Acting Governor of Odisha
- In office 6 May 1951 – 17 July 1951
- Preceded by: Asaf Ali
- Succeeded by: Asaf Ali

Secretary to the Government of India in the Ministry of the States
- In office 1947–1951
- Succeeded by: C. S. Venkatachar

Constitutional Adviser and Political Reforms Commissioner to Viceroy of India
- In office 1942–1947
- Preceded by: Harry Hodson
- Succeeded by: Abolished

Personal details
- Born: Vappala Pangunni Menon 30 September 1893 Ottapalam, Malabar District, Madras Presidency, British Raj (Present day Palakkad district, Kerala)
- Died: 31 December 1965 (aged 72), Cooke Town, Bangalore, Mysore State (now Karnataka)
- Spouse(s): Rita Menon (div.) Kanakamma Kunnathidathil
- Children: Anantan Menon and Sankaran Menon
- Occupation: Civil servant

= V. P. Menon =

Indian civil servant (1893–1965)

Vappala Pangunni Menon (/ml/) (30 September 1893 – 31 December 1965) was an Indian civil servant who served as Secretary to the Government of India in the Ministry of the States, under Sardar Patel to integrate 562 princely states. By appointment from Viceroy and Governor-General of India Wavell, he also served as Secretary to the Governor-General (Public) and later as Secretary to the Interim Government of India (Cabinet). He also was the Constitutional Adviser and Political Reforms Commissioner to the last three successive Viceroys (Note: Linlithgow, Wavell and Mountbatten.) during British rule in India.
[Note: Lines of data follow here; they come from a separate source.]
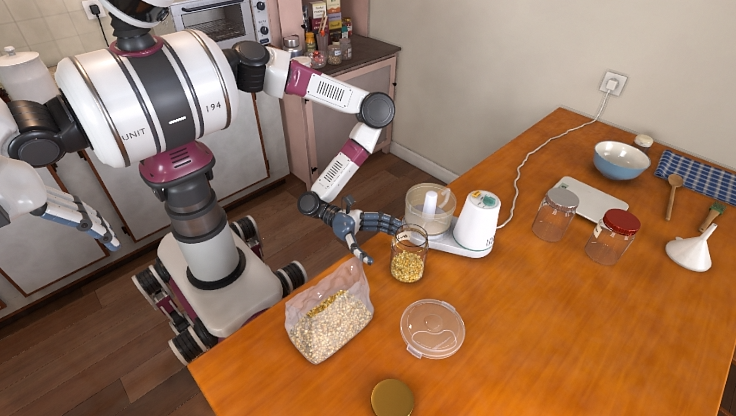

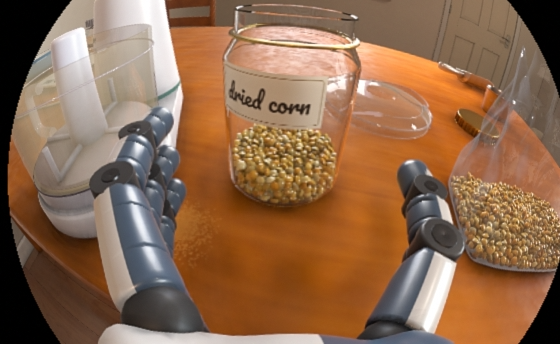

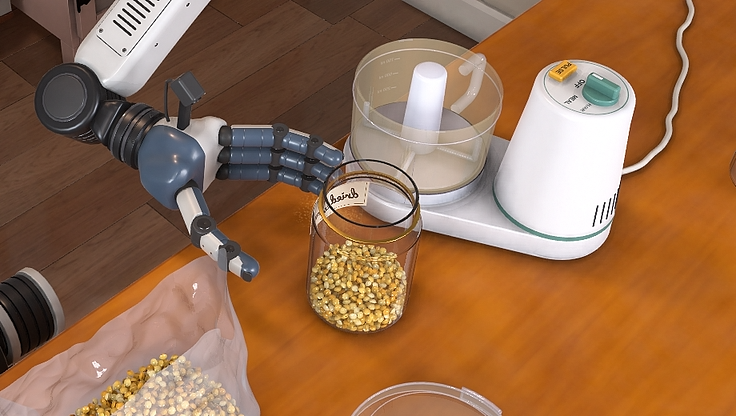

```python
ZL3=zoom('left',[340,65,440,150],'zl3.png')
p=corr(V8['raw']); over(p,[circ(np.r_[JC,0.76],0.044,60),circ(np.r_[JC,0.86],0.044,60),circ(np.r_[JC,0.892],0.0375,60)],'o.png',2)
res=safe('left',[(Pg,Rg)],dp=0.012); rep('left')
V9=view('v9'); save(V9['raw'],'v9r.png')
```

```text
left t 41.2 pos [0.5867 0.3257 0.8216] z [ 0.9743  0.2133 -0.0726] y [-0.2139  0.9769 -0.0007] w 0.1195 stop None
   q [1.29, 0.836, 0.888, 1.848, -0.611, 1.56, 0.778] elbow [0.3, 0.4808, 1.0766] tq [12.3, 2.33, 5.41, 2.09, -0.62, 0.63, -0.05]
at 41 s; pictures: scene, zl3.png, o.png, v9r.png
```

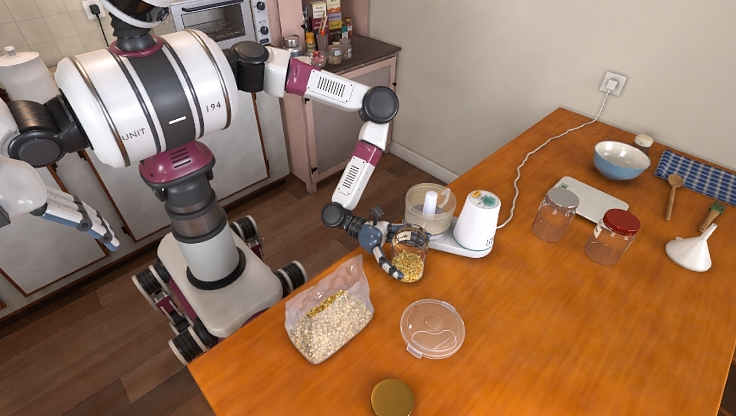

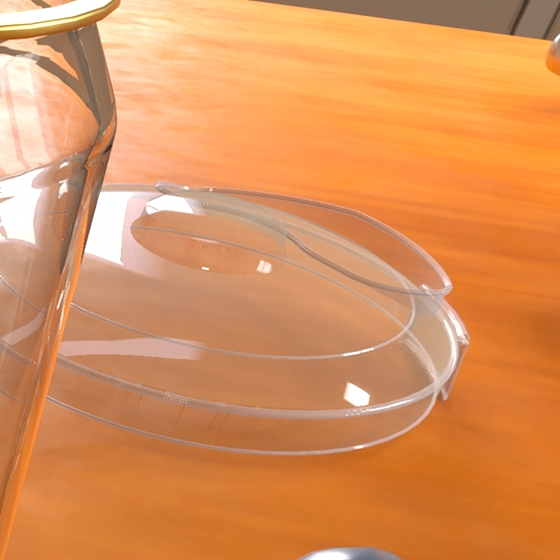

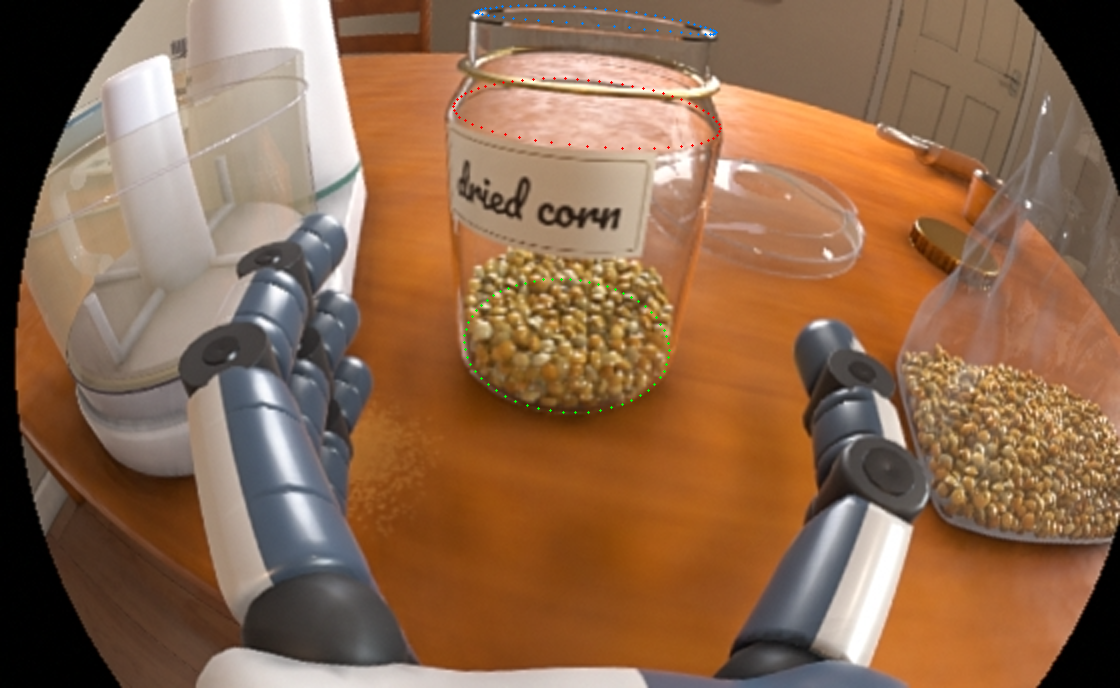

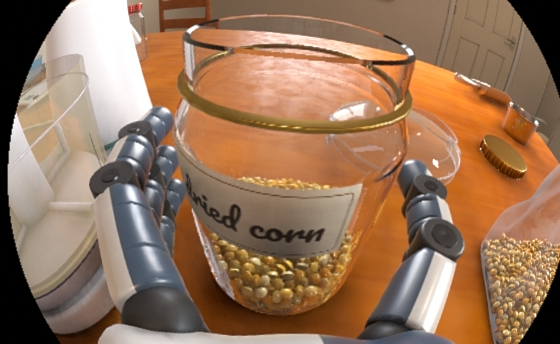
In May 1948, at the initiative of V. P. Menon, a meeting was held in Delhi between the Rajpramukhs of the princely unions and the States Department, at the end of which the Rajpramukhs signed new Instruments of Accession which gave the Government of India the power to pass laws in respect of all matters that fell within the seventh schedule of the Government of India Act 1935.

He played a vital role in India's partition and political integration. Later in his life, he became a member of the free-market–oriented Swatantra Party. He was a member of the Imperial Secretariat Service.

==Early life and career==
The son of a school headmaster Chunangad Shankara Menon, in Kerala, Pangunni Menon worked as a railway stoker, coal miner and Bangalore tobacco company clerk. He dropped out of formal education and never earned high school diploma or a college degree.

Menon joined the Imperial Secretariat Service and served as Superintendent in the Reforms Office with effect from 15 May 1930. He later served as Assistant Secretary to the Government of India in the Reforms Office from 1933 to 1934. He subsequently served as Under Secretary from 1934 to 1935, Deputy Secretary from 1935 to 1940, Joint Secretary to the Government of India from 1941 to 1942. By working assiduously, encouraged by Edwin Montagu, Menon rose through the ranks to become the highest serving Indian officer in British India.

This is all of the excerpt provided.